又来了些沉祈月朋友圈里的男男女女,三三两两地聚在一起喝酒聊天,音乐也换成了更活泼的爵士乐。
连沈毓灵也到了,正端着一杯鸡尾酒,和几个相熟的女孩说笑。
沈毓灵眼尖,一眼就看到了从别墅里走出来的温迎,立刻放下酒杯扑了过来,亲昵地挽住温迎的另一只胳膊,把她拉到稍微安静点的角落。
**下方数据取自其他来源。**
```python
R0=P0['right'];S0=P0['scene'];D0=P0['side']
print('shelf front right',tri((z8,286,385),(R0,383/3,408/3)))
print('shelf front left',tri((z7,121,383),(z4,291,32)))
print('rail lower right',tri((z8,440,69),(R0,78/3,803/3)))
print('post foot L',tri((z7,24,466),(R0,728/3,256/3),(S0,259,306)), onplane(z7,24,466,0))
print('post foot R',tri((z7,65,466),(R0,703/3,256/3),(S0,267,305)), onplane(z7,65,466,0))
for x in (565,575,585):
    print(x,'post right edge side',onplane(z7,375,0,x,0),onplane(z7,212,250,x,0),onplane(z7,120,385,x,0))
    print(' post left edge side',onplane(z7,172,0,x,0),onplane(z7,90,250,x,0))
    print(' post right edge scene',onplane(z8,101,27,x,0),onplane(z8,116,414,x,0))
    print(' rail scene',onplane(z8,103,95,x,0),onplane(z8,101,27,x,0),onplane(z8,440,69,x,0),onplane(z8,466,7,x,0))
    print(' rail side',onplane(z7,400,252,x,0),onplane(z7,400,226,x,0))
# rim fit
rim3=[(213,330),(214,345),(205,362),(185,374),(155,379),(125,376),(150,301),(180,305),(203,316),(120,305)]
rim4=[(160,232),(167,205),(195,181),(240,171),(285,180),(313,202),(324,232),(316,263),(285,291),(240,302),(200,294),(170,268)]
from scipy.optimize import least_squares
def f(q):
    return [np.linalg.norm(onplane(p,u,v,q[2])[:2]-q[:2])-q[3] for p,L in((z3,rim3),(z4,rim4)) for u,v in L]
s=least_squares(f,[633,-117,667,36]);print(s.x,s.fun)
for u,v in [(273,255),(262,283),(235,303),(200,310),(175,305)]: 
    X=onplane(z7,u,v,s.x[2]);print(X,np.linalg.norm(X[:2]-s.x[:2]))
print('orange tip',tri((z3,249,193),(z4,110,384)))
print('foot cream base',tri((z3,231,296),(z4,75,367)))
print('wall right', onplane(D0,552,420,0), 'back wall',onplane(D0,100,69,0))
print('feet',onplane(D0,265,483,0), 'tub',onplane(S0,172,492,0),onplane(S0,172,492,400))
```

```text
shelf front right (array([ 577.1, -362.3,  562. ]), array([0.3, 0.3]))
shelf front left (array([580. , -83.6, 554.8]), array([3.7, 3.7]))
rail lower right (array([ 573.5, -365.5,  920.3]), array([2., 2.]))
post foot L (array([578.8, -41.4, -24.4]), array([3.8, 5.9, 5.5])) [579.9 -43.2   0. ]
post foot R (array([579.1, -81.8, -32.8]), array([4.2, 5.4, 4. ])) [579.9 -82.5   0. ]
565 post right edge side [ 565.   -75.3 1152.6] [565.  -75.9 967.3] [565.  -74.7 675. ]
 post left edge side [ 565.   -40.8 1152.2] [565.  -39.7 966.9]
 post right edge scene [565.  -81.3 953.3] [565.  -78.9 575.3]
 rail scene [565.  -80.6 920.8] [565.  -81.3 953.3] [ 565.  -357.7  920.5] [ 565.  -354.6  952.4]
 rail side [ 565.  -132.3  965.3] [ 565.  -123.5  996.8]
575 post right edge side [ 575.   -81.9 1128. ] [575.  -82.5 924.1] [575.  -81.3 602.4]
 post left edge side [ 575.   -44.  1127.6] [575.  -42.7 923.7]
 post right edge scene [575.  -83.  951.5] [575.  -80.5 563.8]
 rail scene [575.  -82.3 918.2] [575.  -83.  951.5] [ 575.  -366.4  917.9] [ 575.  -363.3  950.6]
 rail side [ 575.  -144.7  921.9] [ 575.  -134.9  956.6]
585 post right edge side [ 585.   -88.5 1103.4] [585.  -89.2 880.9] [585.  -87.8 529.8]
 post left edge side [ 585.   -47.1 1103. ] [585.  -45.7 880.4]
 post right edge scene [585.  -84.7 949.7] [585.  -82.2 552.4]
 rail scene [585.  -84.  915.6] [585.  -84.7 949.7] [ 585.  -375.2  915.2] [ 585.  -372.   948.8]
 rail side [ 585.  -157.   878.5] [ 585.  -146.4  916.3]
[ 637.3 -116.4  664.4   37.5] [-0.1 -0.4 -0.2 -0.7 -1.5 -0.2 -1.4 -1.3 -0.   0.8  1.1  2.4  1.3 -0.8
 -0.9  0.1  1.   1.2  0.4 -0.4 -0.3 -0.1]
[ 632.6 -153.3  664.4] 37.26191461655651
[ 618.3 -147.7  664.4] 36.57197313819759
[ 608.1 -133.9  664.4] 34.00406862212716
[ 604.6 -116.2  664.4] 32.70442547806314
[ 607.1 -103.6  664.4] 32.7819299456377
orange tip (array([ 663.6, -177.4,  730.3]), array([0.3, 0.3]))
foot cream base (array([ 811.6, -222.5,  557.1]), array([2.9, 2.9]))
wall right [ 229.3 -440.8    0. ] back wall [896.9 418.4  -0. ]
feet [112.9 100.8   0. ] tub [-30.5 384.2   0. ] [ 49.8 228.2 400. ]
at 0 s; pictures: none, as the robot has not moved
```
“我的妈呀!西西,你猜我刚才看见谁了?”沈毓灵压低了声音。
温迎心里有种不祥的预感:“……谁?”
沈毓灵拍着温迎的手,激动地说:“就上次!我们在瑰丽餐厅吃饭那次,我不是跟你说,我遇见一个特别带劲、长相身材气质都绝杀的男人吗?然后我们还一起追到蓝海湾去找,结果没找到人,记得吗?”
温迎当然记得。
那天沈毓灵确实异常兴奋,描述着一个惊鸿一瞥的极品男人。
她点点头,有些迟疑地问:“……怎么了?”
沈毓灵抬手指向刚从会客室方向走出来、正与沉父并肩而立、低声交谈的程寅生,声音激动:
“就是他!程寅生,泰禾香江新公司的总裁,他是你家的客人吗?你认识他吗?熟不熟?能不能给我介绍介绍?”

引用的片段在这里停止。